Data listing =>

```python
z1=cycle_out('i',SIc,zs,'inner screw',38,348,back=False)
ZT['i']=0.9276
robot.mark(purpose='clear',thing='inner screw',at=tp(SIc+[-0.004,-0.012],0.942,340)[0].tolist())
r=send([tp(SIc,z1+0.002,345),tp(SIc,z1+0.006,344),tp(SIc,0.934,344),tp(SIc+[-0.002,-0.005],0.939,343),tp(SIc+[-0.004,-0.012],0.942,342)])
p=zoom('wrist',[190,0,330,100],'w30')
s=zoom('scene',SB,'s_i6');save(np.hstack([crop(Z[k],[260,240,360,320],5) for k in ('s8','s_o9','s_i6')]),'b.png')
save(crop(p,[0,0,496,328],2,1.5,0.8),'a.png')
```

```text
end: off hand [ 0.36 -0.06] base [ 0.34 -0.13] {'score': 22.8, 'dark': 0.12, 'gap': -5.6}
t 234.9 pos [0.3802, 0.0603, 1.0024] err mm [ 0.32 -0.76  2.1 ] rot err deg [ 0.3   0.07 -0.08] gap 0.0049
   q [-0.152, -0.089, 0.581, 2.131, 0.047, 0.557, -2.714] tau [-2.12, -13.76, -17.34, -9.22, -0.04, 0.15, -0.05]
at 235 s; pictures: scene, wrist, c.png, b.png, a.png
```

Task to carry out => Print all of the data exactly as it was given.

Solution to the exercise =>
```python
z1=cycle_out('i',SIc,zs,'inner screw',38,348,back=False)
ZT['i']=0.9276
robot.mark(purpose='clear',thing='inner screw',at=tp(SIc+[-0.004,-0.012],0.942,340)[0].tolist())
r=send([tp(SIc,z1+0.002,345),tp(SIc,z1+0.006,344),tp(SIc,0.934,344),tp(SIc+[-0.002,-0.005],0.939,343),tp(SIc+[-0.004,-0.012],0.942,342)])
p=zoom('wrist',[190,0,330,100],'w30')
s=zoom('scene',SB,'s_i6');save(np.hstack([crop(Z[k],[260,240,360,320],5) for k in ('s8','s_o9','s_i6')]),'b.png')
save(crop(p,[0,0,496,328],2,1.5,0.8),'a.png')
```

```text
end: off hand [ 0.36 -0.06] base [ 0.34 -0.13] {'score': 22.8, 'dark': 0.12, 'gap': -5.6}
t 234.9 pos [0.3802, 0.0603, 1.0024] err mm [ 0.32 -0.76  2.1 ] rot err deg [ 0.3   0.07 -0.08] gap 0.0049
   q [-0.152, -0.089, 0.581, 2.131, 0.047, 0.557, -2.714] tau [-2.12, -13.76, -17.34, -9.22, -0.04, 0.15, -0.05]
at 235 s; pictures: scene, wrist, c.png, b.png, a.png
```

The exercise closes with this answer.